= Greenbelt scandal =

Political scandal in Canada

The Greenbelt scandal is a political controversy in the Canadian province of Ontario about the Greenbelt surrounding the province's Golden Horseshoe region.

==Background==

Shortly before the 2018 Ontario general election, a leaked video of Progressive Conservative Party politician Doug Ford showed him promising that he would "open up a 'big chunk' of the protected area", a nature reserve in Southern Ontario's Golden Horseshoe region, to real estate developers. In response to widespread criticism, Ford claimed that he had reversed his position and would not modify the area.

==Controversy==

Following a successful re-election campaign in the 2022 Ontario general election, the Government of Premier Ford shifted 7400 acre outside the Greenbelt reserve, while adding 9400 acre of land into the environmentally protected area in December 2022. The decision led to a political scandal, as some real estate developers had purchased property in the Greenbelt reserve shortly before the changes were announced. Furthermore, some of the implicated developers had attended Ford's daughter's August 2022 pre-wedding party, which Ford defended based on the preclearance he had received from the province's Integrity Commissioner in January 2022.

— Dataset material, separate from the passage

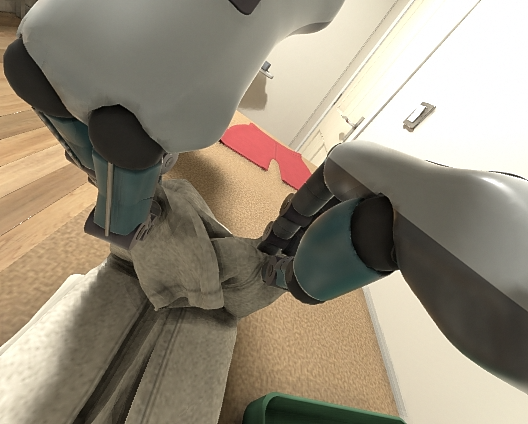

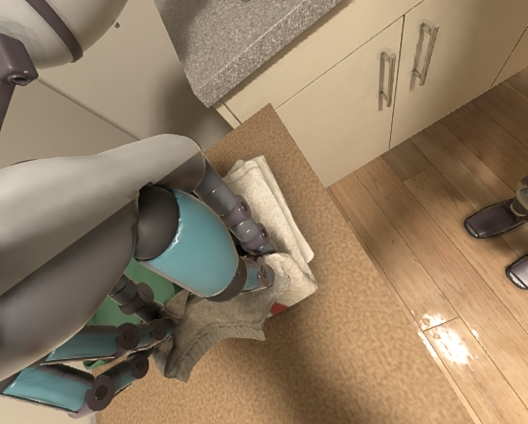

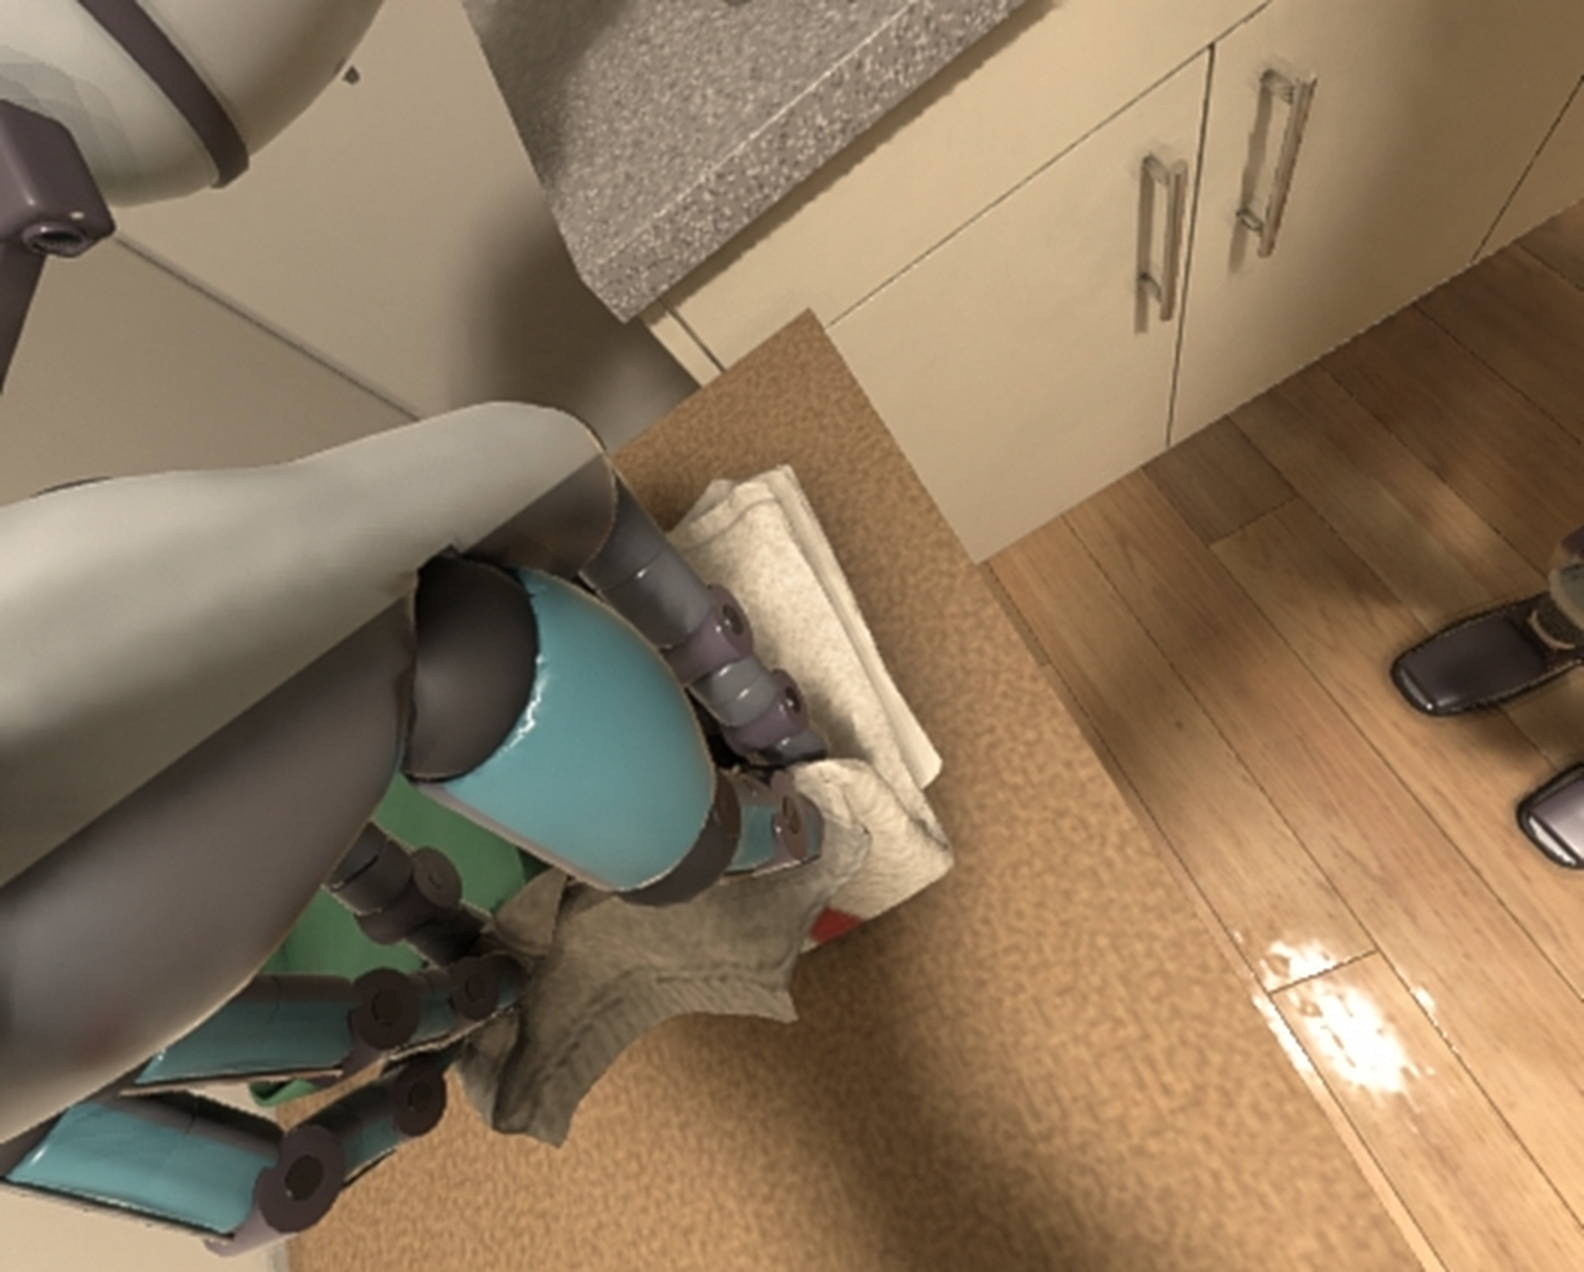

Seven companies owned by the De Gasperis family, including Tacc Construction, Arista Homes, and Leslie Elgin Developments, had planned to build in Richmond Hill, Ontario. President Michael Rice of Green Lane Bathurst planned to begin building in King, Ontario, President Marcelo Perez-Hassaf of Torca II announced construction projects in Stouffville through their 2502536 Ontario numbered company, Flato Upper Markham Village and Minotar Holdings held sites in Markham, President Peter Tanenbaum of Nash Road Developments announced construction projects in Clarington, and a Chinese firm based in Fuyang announced plans to build in Ajax.

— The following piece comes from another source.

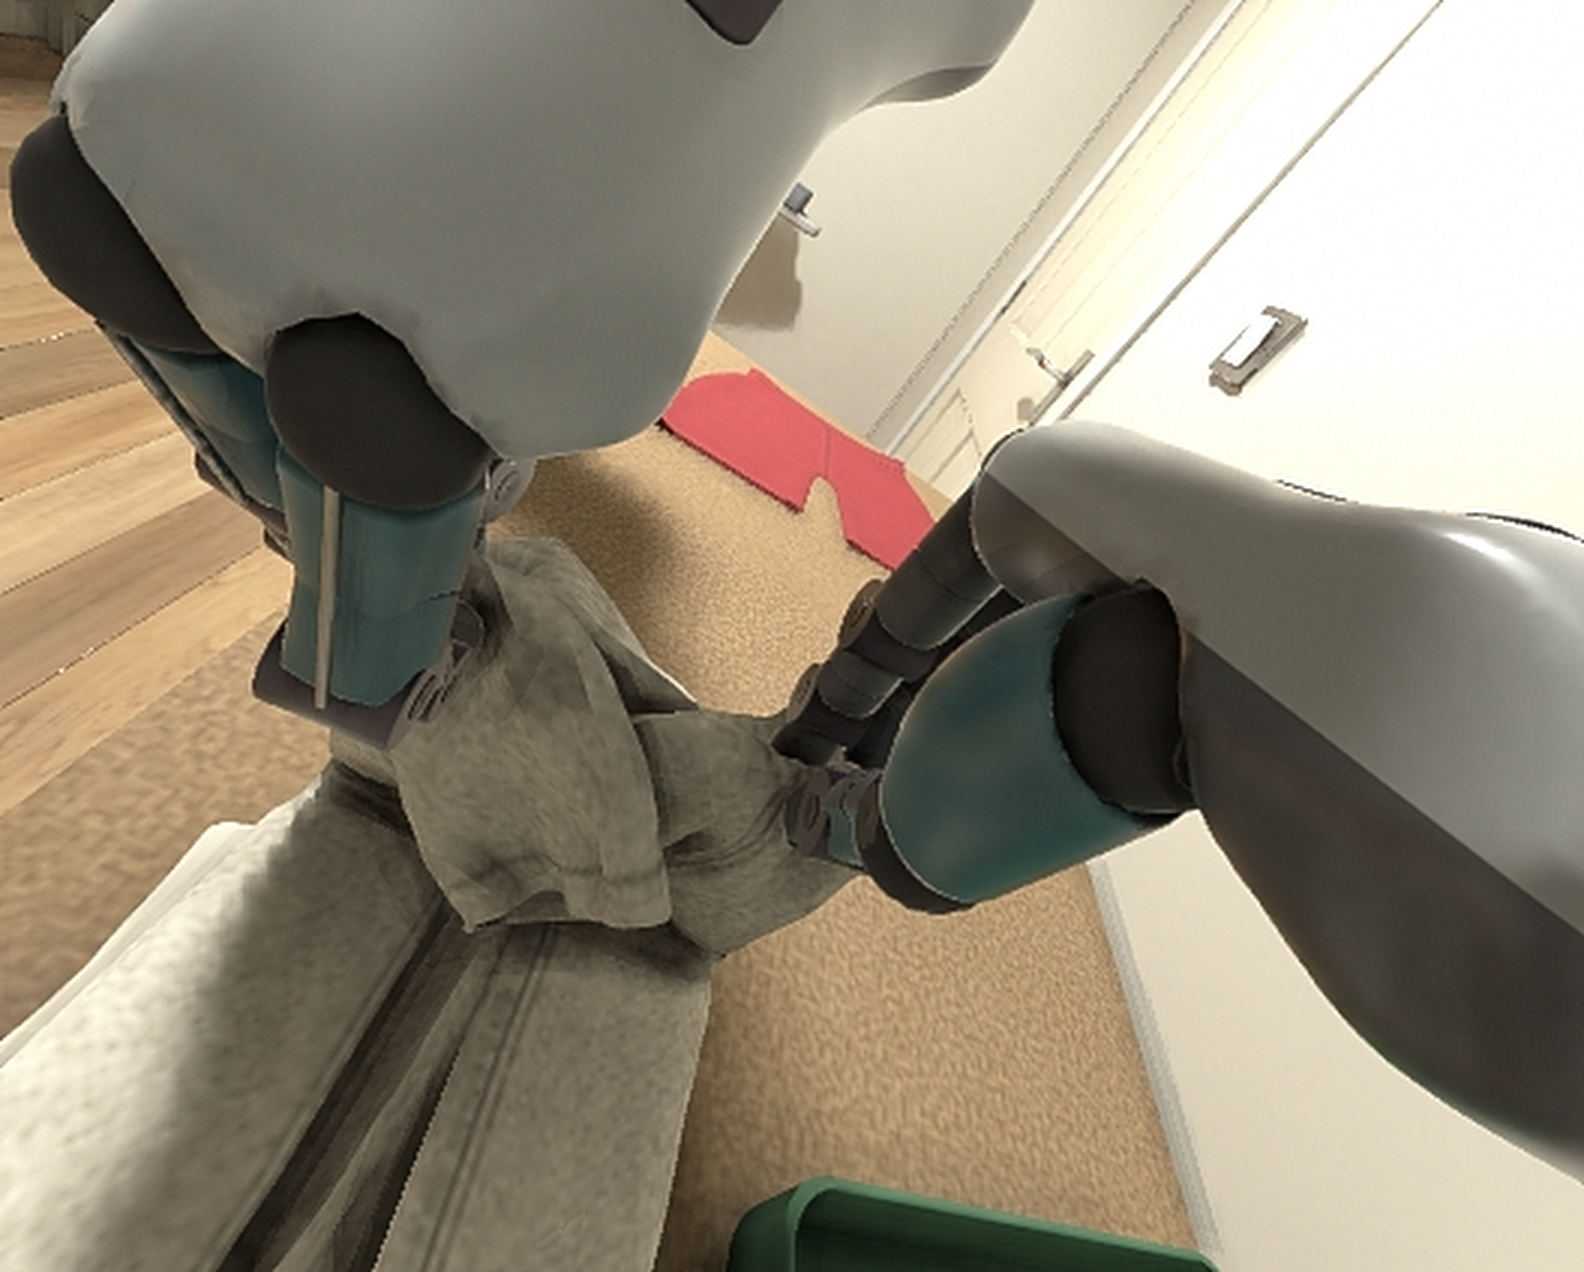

The Ontario Provincial Police transferred its anti-racketeering investigation to the Royal Canadian Mounted Police (RCMP) in August 2023 to avoid a conflict of interest. In October 2023, the RCMP announced they were opening a criminal investigation into whether Ford's changes corruptly favoured certain developers.

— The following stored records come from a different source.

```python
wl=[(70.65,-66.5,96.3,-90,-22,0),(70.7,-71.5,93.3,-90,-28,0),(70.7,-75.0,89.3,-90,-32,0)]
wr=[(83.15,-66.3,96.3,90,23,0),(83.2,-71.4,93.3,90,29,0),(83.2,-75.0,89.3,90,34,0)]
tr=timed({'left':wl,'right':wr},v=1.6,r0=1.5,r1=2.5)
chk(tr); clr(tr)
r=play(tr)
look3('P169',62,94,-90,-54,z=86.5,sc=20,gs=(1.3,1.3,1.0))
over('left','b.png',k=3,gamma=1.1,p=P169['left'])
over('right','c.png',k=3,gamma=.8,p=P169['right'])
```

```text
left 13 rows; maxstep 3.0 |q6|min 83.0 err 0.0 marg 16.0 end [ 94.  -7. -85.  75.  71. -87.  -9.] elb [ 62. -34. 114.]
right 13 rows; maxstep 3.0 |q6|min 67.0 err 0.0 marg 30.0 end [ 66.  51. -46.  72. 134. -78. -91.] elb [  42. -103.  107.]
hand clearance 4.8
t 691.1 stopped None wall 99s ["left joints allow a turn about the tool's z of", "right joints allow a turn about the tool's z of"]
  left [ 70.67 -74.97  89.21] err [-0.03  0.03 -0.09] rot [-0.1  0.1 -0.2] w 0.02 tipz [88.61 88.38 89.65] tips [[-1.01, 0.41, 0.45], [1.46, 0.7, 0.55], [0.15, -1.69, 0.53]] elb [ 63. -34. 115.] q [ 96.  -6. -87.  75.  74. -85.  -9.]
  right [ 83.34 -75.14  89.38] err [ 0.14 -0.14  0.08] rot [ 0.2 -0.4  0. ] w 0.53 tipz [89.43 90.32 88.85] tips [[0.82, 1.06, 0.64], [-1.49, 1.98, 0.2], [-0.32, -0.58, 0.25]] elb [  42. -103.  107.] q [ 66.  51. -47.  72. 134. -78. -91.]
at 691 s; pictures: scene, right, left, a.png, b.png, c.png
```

In August 2023, the Auditor General of Ontario released a report detailing how the provincial government's approvals had favoured certain developers that stood to earn over $8 billion, while failing to consider the developments' environmental, agricultural, and financial impacts.

===Fallout===
Housing Minister Steve Clark resigned in September 2023 after the province's Integrity Commissioner concluded that he had violated ethics rules in his approvals of real estate development projects. While announcing his resignation, he resisted calls from First Nations representatives seeking traditional territories to be returned to the Greenbelt. Later that month, Public and Business Service Delivery Minister Kaleed Rasheed resigned over his relationship with a developer involved in the Greenbelt scandal. Clark and Rasheed's resignations led Ford to reverse his changes, announcing that he would instead encourage building within existing urban areas.

In August 2023, the Toronto Star filed for an FOI to Ontario's Integrity Commissioner to make the emails of Ryan Amato, Steve Clark's former Chief of Staff, available to the public. In April 2025, the Integrity Commissioner ruled in favour of the Toronto Star's request. Due to the ruling, Amato has until June 11, 2025 to provide his emails or an affidavit attesting no such emails exist.

==Reversal==

In October 2023, Clark's successor as Housing Minister, Paul Calandra, introduced a bill to restore the Greenbelt's original boundaries and require future changes to be approved by the Ontario Legislative Assembly, which was passed in December 2023.